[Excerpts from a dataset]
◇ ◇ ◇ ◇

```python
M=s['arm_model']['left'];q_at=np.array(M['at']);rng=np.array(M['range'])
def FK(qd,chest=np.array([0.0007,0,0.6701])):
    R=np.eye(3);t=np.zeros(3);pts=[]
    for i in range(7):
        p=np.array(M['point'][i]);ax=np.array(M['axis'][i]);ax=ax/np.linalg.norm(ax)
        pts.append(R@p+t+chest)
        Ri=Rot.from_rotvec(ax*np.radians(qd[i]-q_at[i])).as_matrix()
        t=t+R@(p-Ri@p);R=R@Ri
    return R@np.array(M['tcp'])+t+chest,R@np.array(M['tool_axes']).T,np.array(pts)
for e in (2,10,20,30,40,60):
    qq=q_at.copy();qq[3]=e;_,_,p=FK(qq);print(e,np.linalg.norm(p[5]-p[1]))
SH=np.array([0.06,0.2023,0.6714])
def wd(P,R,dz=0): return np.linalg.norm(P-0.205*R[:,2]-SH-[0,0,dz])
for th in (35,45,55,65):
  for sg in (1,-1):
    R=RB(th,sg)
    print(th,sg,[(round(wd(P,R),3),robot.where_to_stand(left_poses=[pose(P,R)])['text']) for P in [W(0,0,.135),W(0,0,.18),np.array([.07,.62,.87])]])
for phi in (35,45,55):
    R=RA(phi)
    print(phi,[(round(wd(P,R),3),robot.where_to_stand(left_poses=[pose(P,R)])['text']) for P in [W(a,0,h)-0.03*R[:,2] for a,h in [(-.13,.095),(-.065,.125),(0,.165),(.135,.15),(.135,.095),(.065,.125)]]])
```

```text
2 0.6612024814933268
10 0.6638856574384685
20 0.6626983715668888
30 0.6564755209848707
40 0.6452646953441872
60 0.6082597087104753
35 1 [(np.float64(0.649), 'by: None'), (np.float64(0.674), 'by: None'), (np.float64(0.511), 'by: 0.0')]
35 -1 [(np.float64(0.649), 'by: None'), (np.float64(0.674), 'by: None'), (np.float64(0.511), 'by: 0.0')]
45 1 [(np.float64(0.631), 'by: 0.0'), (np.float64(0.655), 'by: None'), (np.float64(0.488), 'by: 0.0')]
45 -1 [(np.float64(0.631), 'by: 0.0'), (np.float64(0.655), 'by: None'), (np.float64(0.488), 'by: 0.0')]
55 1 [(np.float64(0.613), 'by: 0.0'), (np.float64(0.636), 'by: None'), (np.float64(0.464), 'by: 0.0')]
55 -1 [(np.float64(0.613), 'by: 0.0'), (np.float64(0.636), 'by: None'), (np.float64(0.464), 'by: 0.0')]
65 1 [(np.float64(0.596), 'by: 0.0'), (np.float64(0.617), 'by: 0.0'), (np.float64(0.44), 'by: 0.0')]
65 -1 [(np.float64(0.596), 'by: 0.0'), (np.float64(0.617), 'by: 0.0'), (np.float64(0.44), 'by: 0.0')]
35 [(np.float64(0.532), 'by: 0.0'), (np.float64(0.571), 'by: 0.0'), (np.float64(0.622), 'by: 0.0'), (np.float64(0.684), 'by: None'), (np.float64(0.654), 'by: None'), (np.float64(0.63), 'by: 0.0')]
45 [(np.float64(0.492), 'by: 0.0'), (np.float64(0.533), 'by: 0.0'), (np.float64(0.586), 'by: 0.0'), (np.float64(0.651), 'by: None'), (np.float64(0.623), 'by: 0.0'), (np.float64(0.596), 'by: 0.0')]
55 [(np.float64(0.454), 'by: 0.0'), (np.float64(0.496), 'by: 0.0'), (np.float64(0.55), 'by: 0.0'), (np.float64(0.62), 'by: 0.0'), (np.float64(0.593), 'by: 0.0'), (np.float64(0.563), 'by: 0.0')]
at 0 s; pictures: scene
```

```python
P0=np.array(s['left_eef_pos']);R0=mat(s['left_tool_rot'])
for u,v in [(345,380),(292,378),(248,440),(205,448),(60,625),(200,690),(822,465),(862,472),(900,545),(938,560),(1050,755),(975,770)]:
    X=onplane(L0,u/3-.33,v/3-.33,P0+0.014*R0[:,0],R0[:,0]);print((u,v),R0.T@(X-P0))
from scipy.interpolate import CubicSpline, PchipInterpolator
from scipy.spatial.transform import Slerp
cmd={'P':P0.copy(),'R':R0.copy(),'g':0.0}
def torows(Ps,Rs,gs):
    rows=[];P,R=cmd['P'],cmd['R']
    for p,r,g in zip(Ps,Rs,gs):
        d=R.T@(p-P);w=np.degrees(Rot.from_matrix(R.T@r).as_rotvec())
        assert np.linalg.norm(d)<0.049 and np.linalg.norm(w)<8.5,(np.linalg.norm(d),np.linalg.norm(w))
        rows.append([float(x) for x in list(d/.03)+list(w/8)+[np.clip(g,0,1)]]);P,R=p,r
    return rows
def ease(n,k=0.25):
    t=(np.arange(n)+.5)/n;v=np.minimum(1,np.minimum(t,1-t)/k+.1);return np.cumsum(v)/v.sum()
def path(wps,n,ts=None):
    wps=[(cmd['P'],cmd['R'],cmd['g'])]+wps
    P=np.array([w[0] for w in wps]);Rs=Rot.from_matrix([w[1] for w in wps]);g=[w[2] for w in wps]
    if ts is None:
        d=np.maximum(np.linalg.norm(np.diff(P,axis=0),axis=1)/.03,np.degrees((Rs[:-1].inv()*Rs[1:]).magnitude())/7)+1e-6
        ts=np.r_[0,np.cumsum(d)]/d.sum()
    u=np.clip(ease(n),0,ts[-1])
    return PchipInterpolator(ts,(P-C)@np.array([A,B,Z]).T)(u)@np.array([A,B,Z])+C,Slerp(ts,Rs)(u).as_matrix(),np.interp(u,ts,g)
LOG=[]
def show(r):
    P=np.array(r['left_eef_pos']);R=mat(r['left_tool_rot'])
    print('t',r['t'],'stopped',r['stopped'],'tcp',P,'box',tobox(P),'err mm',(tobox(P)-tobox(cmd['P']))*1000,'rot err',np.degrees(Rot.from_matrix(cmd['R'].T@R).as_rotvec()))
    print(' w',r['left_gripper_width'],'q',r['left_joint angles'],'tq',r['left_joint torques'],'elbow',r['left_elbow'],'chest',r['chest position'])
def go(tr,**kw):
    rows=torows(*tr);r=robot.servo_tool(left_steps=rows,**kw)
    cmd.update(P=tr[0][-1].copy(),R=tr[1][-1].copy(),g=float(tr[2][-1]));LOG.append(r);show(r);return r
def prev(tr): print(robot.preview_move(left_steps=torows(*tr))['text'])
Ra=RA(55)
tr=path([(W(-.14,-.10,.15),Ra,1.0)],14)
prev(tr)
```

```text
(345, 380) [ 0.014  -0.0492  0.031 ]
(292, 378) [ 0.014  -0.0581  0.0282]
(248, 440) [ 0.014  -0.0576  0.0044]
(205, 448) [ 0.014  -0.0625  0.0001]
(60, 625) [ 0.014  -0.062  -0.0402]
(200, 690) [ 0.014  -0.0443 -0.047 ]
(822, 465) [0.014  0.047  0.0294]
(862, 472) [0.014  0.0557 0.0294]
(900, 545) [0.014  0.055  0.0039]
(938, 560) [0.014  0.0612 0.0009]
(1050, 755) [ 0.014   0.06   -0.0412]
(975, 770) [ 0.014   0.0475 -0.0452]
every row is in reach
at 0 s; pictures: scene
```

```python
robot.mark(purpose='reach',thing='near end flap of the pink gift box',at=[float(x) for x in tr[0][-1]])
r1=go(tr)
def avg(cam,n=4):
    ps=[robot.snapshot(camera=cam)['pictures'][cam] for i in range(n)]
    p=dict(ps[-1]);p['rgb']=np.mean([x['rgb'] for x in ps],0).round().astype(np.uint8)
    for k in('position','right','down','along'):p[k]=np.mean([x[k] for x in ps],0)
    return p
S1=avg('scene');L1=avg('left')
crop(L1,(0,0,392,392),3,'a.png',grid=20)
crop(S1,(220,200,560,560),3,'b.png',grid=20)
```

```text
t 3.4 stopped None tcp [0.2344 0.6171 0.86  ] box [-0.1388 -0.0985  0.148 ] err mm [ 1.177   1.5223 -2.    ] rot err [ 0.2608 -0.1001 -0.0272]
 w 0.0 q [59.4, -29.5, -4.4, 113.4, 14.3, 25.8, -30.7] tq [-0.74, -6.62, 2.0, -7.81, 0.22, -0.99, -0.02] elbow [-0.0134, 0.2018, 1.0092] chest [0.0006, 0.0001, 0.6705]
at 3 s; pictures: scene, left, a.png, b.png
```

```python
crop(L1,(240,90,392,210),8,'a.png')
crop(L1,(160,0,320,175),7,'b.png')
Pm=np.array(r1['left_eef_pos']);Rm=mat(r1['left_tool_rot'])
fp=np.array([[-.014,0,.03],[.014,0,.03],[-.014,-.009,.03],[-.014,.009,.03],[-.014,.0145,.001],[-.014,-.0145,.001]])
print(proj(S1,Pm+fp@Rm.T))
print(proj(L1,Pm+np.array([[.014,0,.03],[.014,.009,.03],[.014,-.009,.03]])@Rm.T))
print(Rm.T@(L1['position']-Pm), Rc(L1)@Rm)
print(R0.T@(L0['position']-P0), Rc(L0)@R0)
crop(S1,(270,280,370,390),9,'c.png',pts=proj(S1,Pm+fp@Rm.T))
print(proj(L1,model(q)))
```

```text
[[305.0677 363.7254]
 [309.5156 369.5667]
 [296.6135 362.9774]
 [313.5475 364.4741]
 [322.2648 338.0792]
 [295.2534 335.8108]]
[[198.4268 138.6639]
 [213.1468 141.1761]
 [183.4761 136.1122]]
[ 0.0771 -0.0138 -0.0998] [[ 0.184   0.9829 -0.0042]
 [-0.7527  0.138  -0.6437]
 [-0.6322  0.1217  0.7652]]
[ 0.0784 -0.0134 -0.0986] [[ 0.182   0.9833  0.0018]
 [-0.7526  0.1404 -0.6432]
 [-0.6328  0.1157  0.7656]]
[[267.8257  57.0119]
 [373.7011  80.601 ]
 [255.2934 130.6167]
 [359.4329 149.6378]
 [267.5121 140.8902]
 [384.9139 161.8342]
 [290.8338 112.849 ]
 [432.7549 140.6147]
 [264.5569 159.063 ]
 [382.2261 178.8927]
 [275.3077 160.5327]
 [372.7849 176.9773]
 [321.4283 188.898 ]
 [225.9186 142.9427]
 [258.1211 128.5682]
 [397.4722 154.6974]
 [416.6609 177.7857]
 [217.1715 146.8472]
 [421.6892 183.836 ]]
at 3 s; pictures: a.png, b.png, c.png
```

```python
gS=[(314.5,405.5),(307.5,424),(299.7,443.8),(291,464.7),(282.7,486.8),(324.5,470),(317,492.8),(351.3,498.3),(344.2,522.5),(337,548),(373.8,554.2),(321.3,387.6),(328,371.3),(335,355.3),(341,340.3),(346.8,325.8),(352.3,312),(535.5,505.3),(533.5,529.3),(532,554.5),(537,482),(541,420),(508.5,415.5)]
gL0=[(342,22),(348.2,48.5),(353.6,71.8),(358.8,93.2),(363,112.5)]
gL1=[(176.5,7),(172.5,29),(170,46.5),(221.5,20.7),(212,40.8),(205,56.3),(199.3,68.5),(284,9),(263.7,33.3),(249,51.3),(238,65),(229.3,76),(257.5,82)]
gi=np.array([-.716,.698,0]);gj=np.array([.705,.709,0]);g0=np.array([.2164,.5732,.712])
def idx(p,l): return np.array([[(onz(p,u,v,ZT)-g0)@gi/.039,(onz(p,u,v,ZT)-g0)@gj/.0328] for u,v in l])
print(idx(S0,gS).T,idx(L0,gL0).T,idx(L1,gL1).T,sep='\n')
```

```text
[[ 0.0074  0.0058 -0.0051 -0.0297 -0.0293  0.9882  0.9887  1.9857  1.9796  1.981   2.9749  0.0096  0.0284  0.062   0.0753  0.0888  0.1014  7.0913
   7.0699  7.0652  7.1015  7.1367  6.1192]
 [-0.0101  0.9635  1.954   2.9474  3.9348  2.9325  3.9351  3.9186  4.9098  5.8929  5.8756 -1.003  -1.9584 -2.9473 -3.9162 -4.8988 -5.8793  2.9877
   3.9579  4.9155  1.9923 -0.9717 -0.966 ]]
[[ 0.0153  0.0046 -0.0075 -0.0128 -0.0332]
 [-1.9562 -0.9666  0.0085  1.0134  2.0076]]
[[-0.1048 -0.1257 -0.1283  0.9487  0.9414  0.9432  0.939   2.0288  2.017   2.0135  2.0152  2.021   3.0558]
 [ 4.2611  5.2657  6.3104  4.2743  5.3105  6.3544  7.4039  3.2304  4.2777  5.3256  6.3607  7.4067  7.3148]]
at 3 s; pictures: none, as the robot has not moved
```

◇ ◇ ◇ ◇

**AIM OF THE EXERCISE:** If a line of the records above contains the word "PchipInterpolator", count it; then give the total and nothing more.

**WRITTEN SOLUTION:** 2